Previous studies in birds and edentulous mysticete (baleen) whales demon- strated that tooth loss is closely associated with the pseudogenization and subsequent degradation of the tooth-specific genes enamelin (ENAM), amelogenin (AMEL), ameloblastin (AMBN), dentin sialophosphoprotein (DSPP), and enamelysin (MMP20). I identified the majority of turtle pseudo-exons in their chromosomally syntenic regions when compared to other amniotes, consistent with the very slow rate of genomic change seen in chelonians. Turtle ENAM, AMEL, and MMP20 all contain premature stop codons (exons 5, 3, and 2, respectively) in addition to highly degenerated sequences. AMBN, while somewhat more conserved, has a premature stop codon in exon 7. While DSPP exons 1 and 2 are relatively conserved, all subsequent exons were unidentifiable.

 

Sequence identity scores between pseudogene exons identified in turtle and chicken were not significantly different from each other compared to their functional orthologs in crocodilians, even though turtles lost their teeth approximately 50-100 million year earlier.
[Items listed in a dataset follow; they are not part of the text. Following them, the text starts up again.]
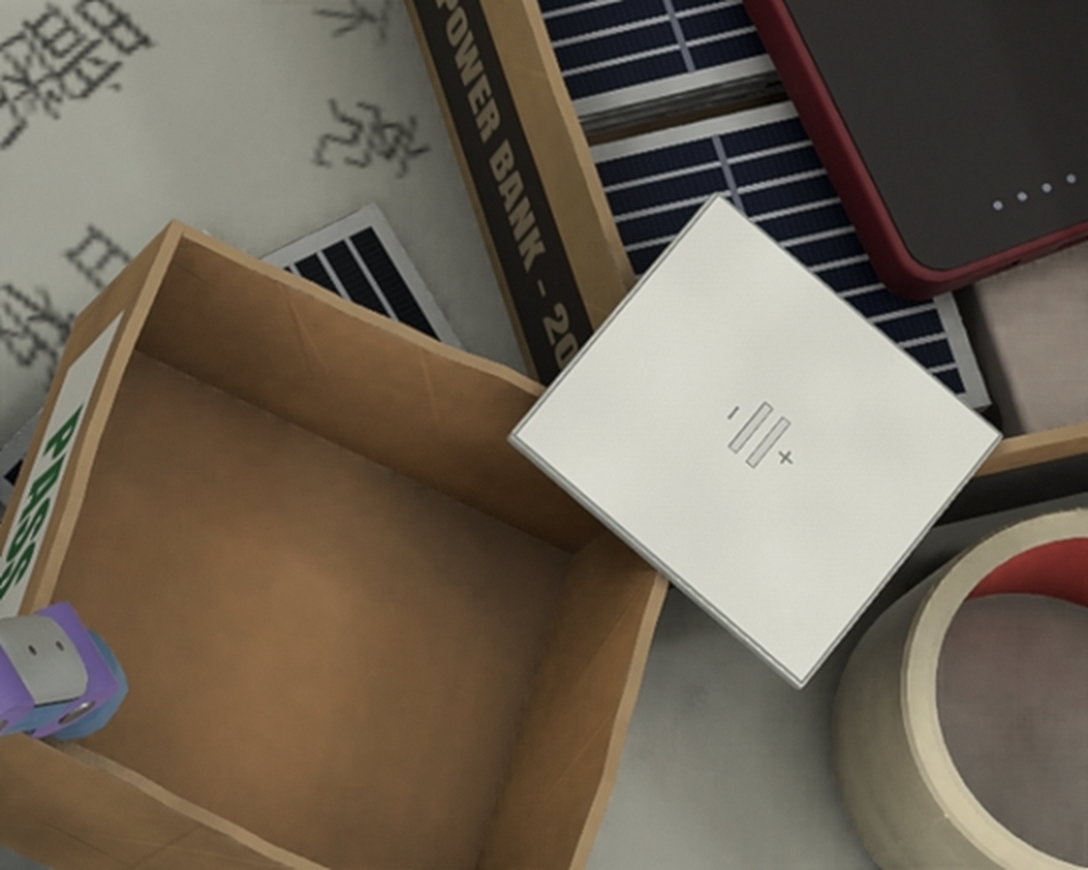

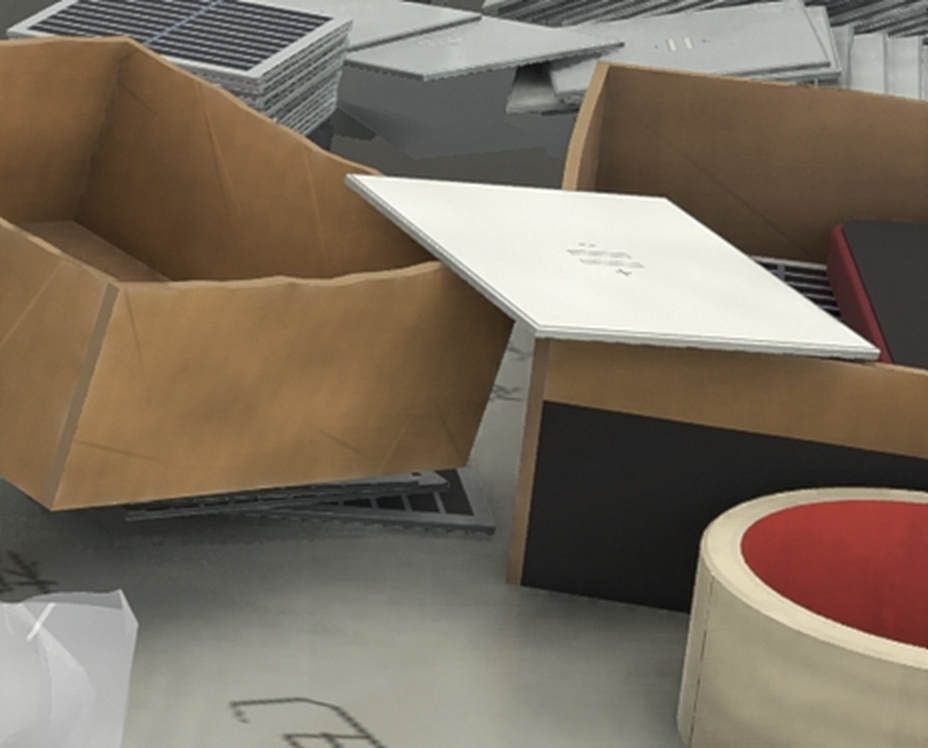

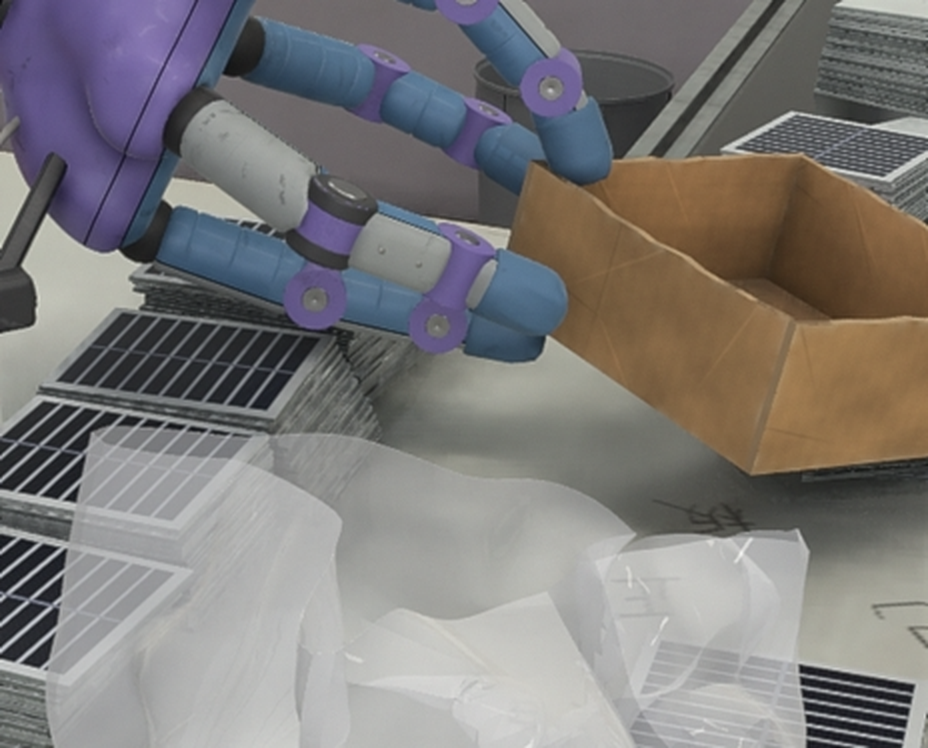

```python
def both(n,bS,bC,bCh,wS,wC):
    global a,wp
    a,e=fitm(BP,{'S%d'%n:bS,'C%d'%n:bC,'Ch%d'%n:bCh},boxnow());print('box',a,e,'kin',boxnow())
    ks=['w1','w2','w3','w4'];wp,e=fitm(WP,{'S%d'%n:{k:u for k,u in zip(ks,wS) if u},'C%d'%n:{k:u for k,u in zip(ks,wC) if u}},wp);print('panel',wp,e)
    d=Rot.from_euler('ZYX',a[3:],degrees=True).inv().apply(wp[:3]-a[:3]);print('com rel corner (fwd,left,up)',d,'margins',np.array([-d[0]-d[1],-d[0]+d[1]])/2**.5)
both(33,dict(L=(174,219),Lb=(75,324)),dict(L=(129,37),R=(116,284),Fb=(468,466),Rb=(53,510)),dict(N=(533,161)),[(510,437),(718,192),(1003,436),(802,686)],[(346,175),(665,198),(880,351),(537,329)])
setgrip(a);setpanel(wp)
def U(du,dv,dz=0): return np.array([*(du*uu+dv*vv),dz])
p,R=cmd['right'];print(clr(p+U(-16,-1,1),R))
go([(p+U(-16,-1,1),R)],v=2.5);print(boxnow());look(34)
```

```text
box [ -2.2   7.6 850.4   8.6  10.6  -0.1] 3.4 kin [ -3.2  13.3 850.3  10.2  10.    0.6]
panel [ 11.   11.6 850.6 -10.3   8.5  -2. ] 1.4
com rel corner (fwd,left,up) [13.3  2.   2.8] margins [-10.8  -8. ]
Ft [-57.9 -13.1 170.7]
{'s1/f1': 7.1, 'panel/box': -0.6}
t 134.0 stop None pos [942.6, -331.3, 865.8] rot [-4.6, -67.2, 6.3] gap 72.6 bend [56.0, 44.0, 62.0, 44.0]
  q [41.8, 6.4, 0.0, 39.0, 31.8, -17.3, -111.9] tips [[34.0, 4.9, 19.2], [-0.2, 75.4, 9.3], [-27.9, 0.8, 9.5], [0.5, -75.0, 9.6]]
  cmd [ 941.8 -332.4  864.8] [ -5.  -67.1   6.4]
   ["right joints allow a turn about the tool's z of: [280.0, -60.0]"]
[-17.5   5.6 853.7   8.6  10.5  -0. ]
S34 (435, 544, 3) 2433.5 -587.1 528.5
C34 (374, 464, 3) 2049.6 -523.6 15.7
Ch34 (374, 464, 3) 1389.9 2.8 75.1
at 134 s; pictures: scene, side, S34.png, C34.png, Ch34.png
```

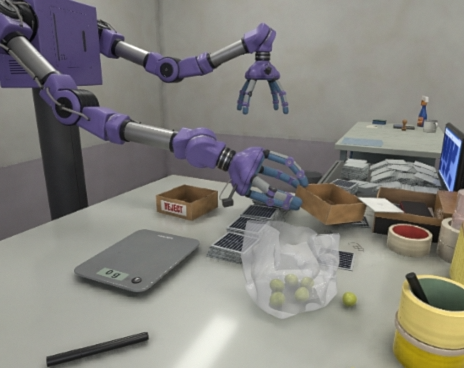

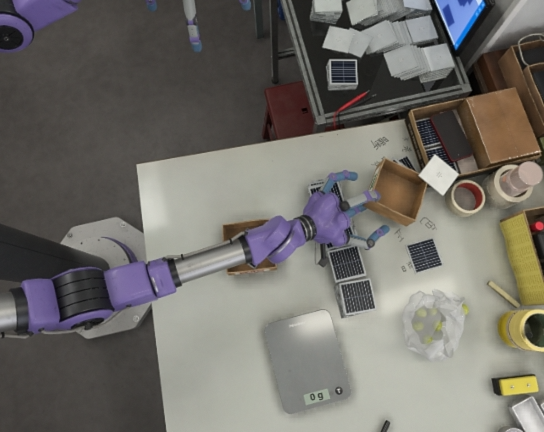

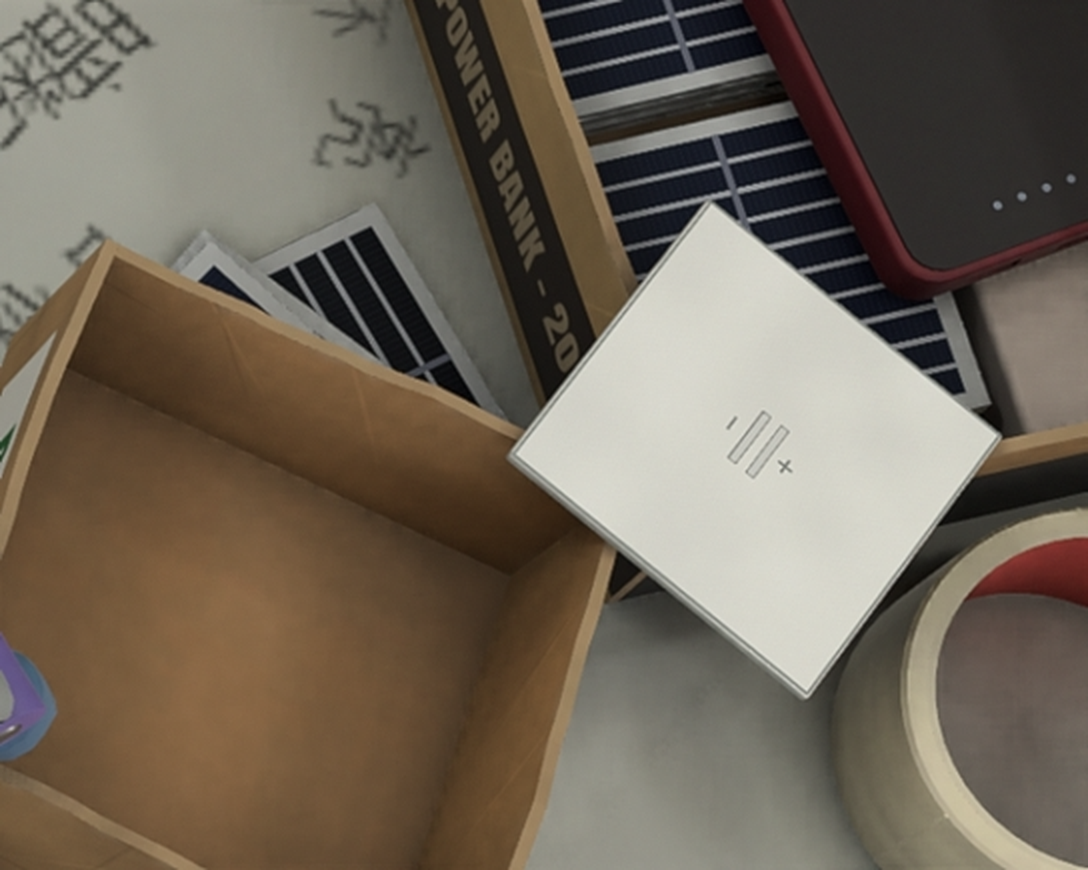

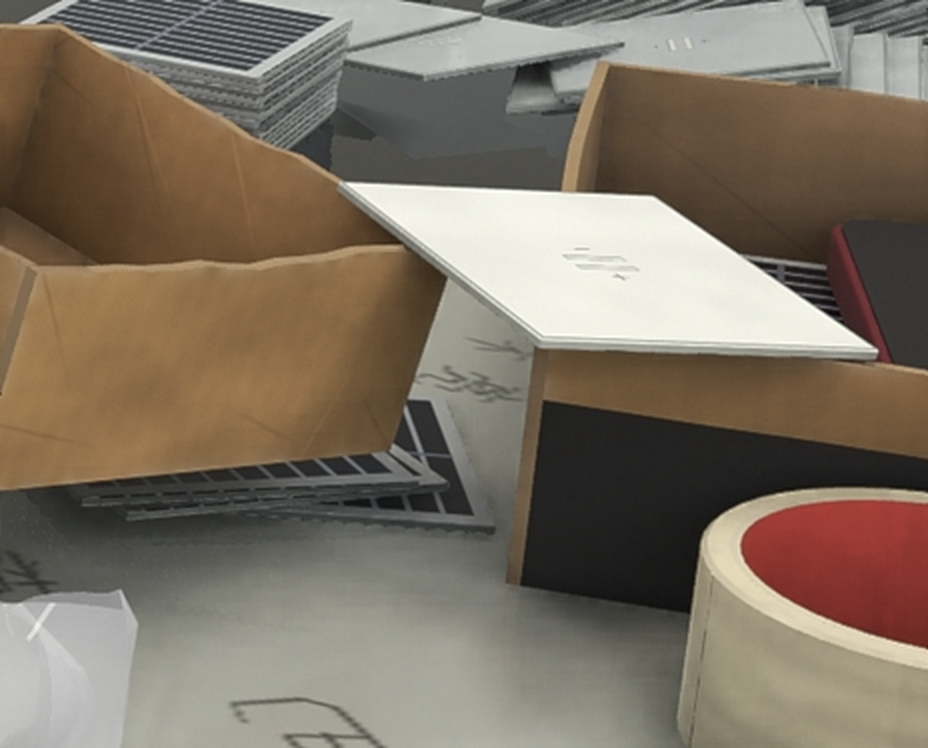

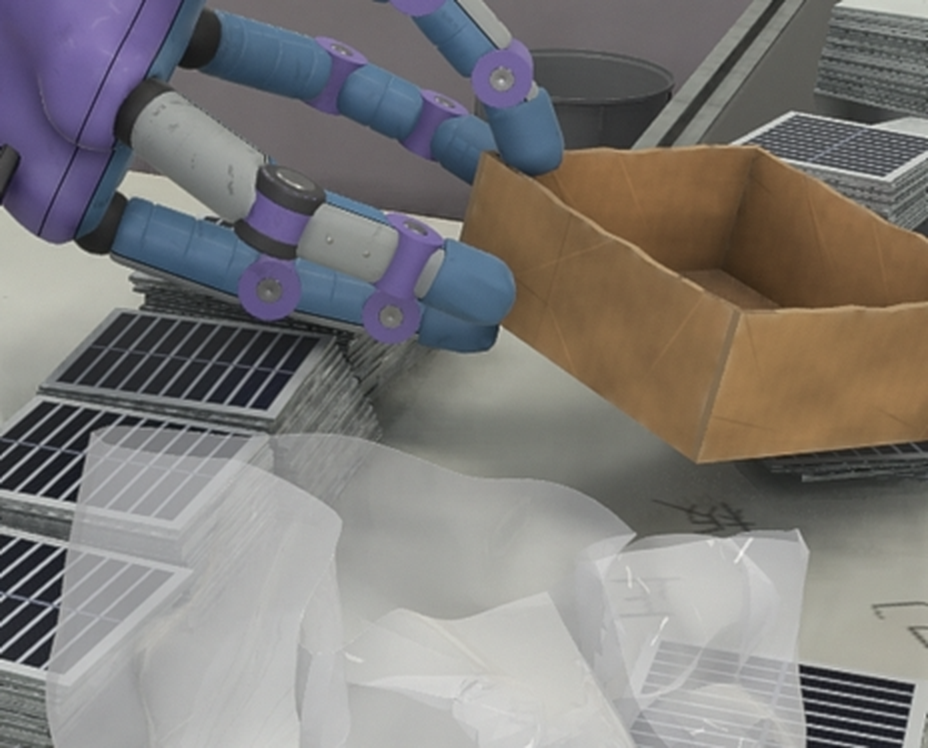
This extremely conservative pattern of tooth-loss pseudogenization across amniotes is consistent with a single evolutionary origin (and regulatory network) of teeth, and suggests that the deterioration of this pathway evolved independently (that is, is homoplastic) in turtles, whales, and birds. This is also consistent with the fossil record, as early members of all three lineages are known to be toothed. However, concordant with their overall slow rate of molecular evolution, the tooth-specific genes in turtles have accumulated mutations at roughly half the rate of accumulation found in birds.

 

I am currently working on more detailed analyses of these pseudogenes in collaboration with Prof. Brad Shaffer.